SIA Weekly: A Look at USDCAD and Lumber

For this week’s Equity Leaders Weekly, we are not short of things to write about, however will turn our attention specifically to U.S./Canada trade relations, the impact on the United States Dollar/Canadian Dollar (USDCAD), and the implication on specific sectors that may be influenced by the Trump administration moving forward. We will begin by exploring the recent movement in the USDCAD relationship and then turn our attention to the Lumber Continuous Contract (LB.F) and explore the impact this cross border relationship is having on a specific sector that is vital to the Canadian Economy and employment, especially in the western provinces.

United States Dollar/Canadian Dollar (USDCAD)

Holding true to his beliefs that protectionist policies will keep “jobs and wealth inside the United States,” President Donald Trump and his administration have caused a flurry of activity within the currency markets over the past few trading days. The Canadian Dollar shed more than a cent as news of the tariffs initially spread. Monday’s announcement regarding softwood lumber tariffs, following Mr. Trump attacking Canada on the what he calls “price fixing” within its dairy industry, which was just the start. On Wednesday, it was revealed that the President and his administration have prepared a draft executive order to withdraw from the North America Free Trade Agreement completely.

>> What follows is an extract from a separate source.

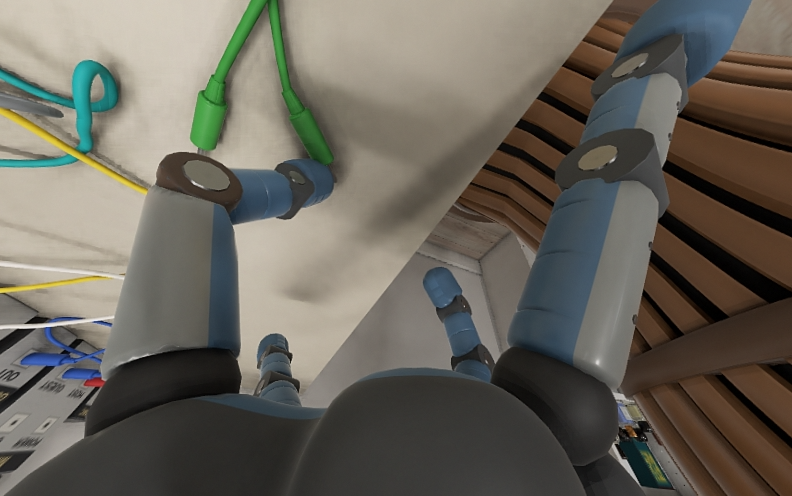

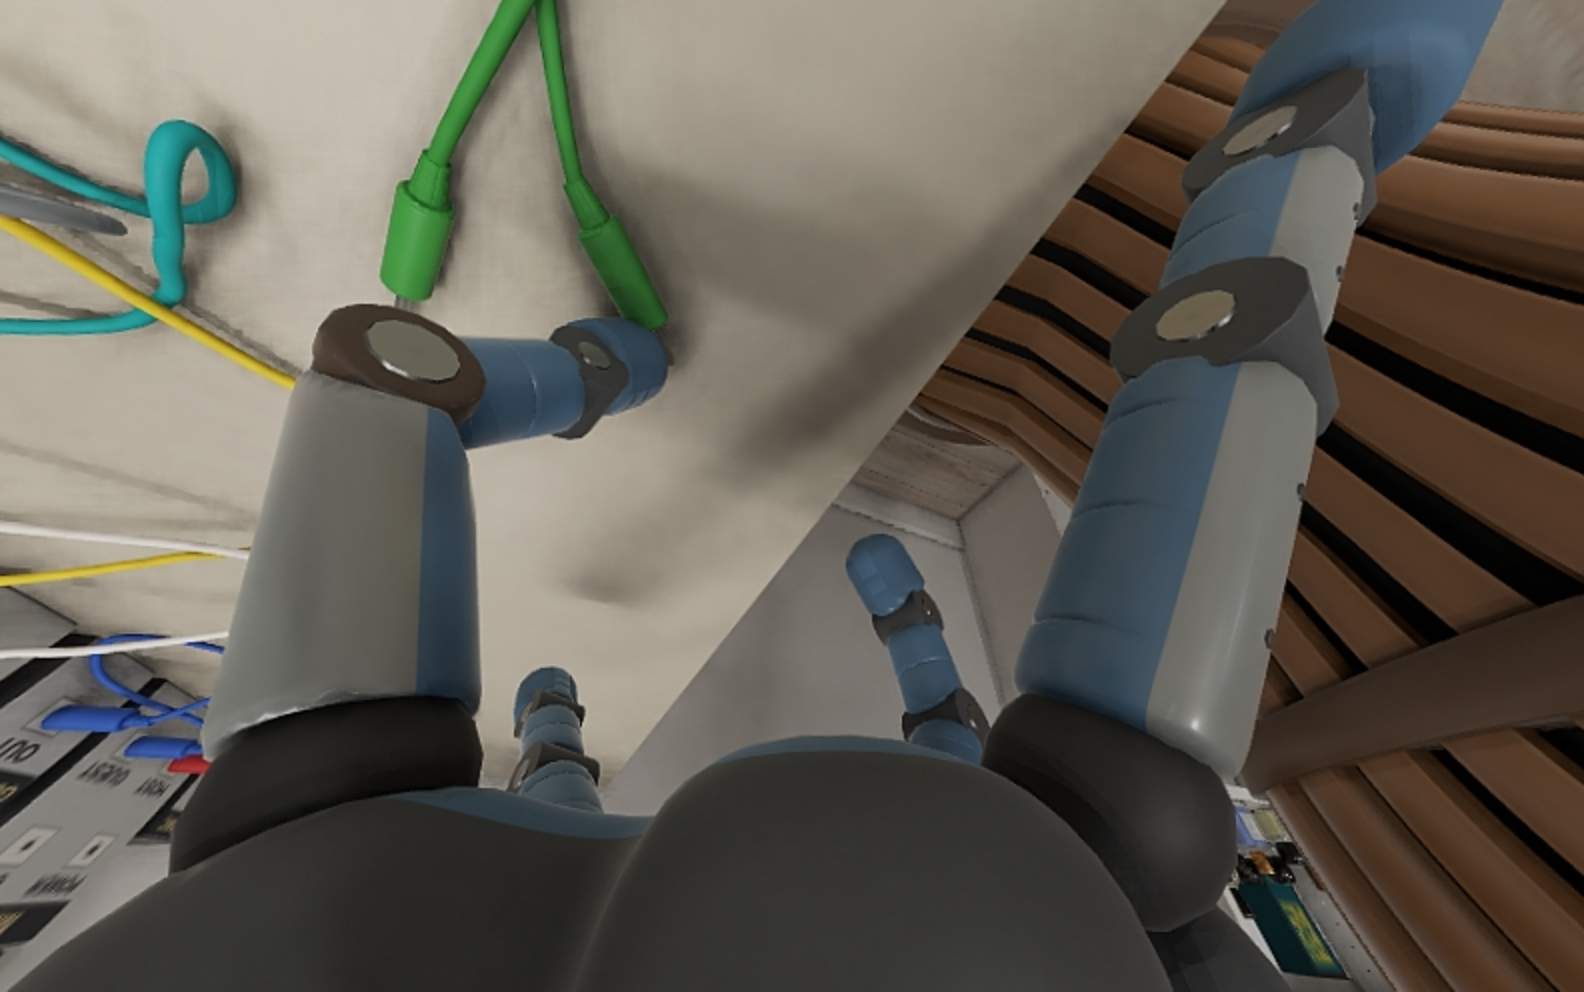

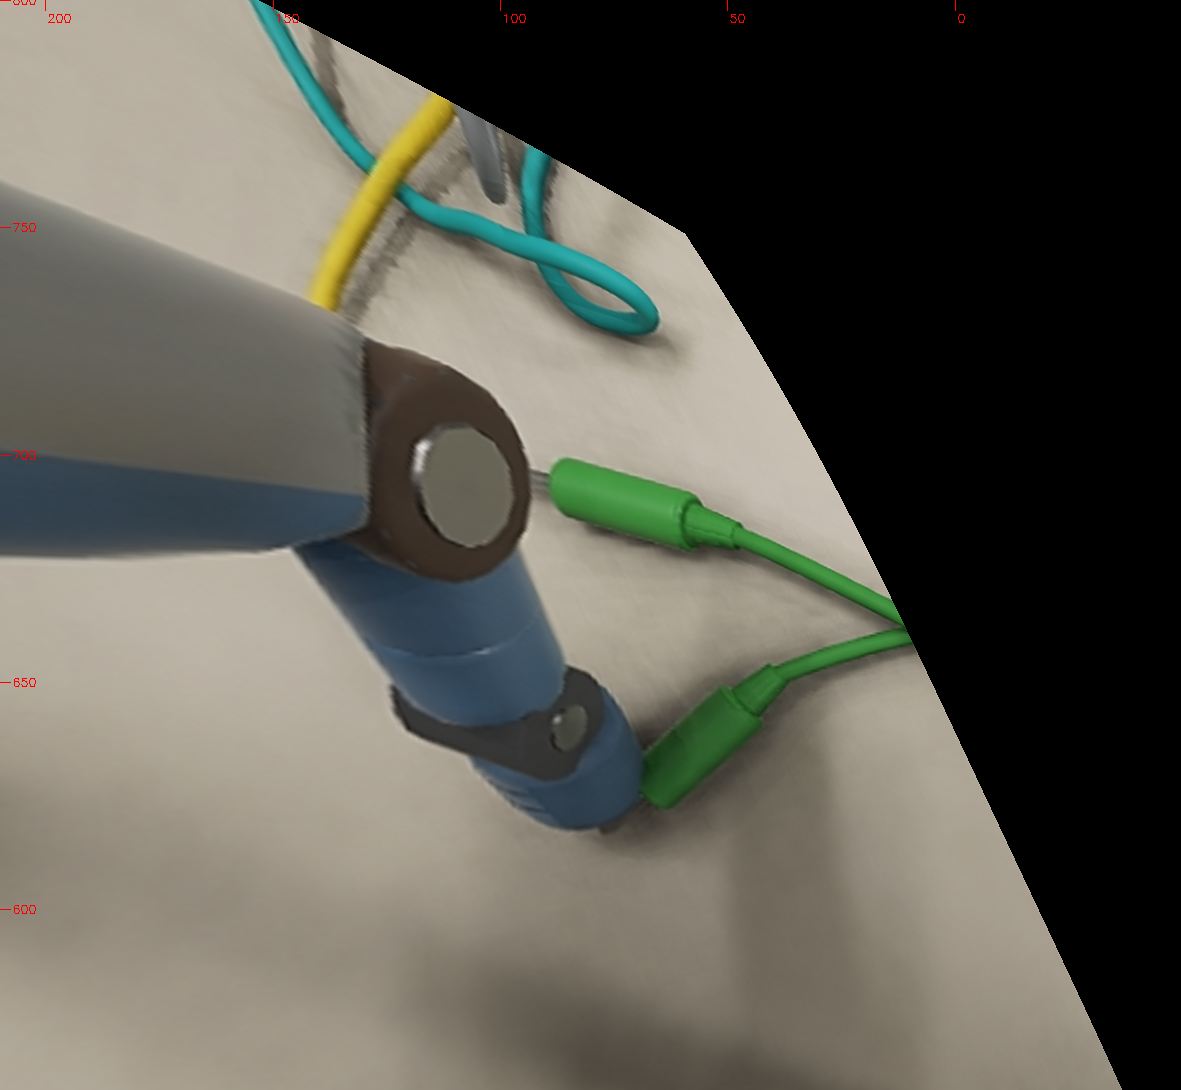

A week ago, the U.S. President called NAFTA a “disaster,” stating Tuesday at the White House “People don’t realize, Canada’s been very rough on the United States. People always think of Canada as being wonderful – so do I, I love Canada – but they’ve outsmarted our politicians for many years.” An order of this nature would not immediately pull the U.S. from NAFTA, however this might give Canada and Mexico a six-month notice period of the US’s intent to withdraw. The immediate impact on the Canadian Dollar with all of this coming from south of the border has been one of immediate and continued weakness so far.

The last time we looked at the United States Dollar/Canadian Dollar (USDCAD) relationship was on January 18th, 2017. At the time the USDCAD was in a falling column of O’s and sitting right at support of ~1.30. Now the tides have turned and we are back into a rising column of X’s and once again approaching a rather strong level of resistance between at 1.3645. A push through this level could see the next level of resistance at ~1.40 and then at the upper range of 1.4629, if we see continued weakness for the Canadian Dollar. Support can still be found just past 1.30 and then again at 1.2601.


Lumber Continuous Contract (LB.F)

It should be noted that the last time we explored the Lumber Continuous Contract (LB.F) specifically in the ELW was back in January of 2010. However, recall we made mention of the recently expired 10-year old Soft Lumber Trade Agreement in our publication from November 10, 2016, titled “Opportunities in a Changing World” (For SIACharts' subscribers this can be found under the Marketing › Materials area). In this article, we reference a few points of concern regarding President Trump’s anticipated protectionist measures. This week, Mr. Trump and his administration delivered this anticipated announcement regarding the intention to levy a 20% tariff against soft wood lumber imports.

As mentioned above, the Canadian Dollar fell immediately, setting off a new wave of weakness. Correspondingly, we saw the LB.F trade with some weakness as well. However, we saw specific lumber companies trade to the upside. This came as a surprise to some, although not to the lumber producers themselves who may have priced in the lumber duties in advance with some market participants seeing 20% as “low” relative to a tariff that could have been much higher or they were anticipating. Upon closing Tuesday, a few lumber producers were up significantly in the face of a weakening dollar: Canfor was up 9.46% with West Fraser closing up 8.5%.

For the most part, LB.F has seen continued strength through 2017 so far, with a move of 25% to the upside since February alone. Although a bit of selling has taken place in the face of the new tariff announcement, relative strength still prevails. Currently approaching resistance at 412.80, LB.F is approaching levels not seen since the mid 2000’s and a push through 412.80 could see resistance next at 446.83. Support comes in at 366.56 and 352.32. With a positive SMAX of 10, LB.F is exhibiting near-term strength across the asset classes.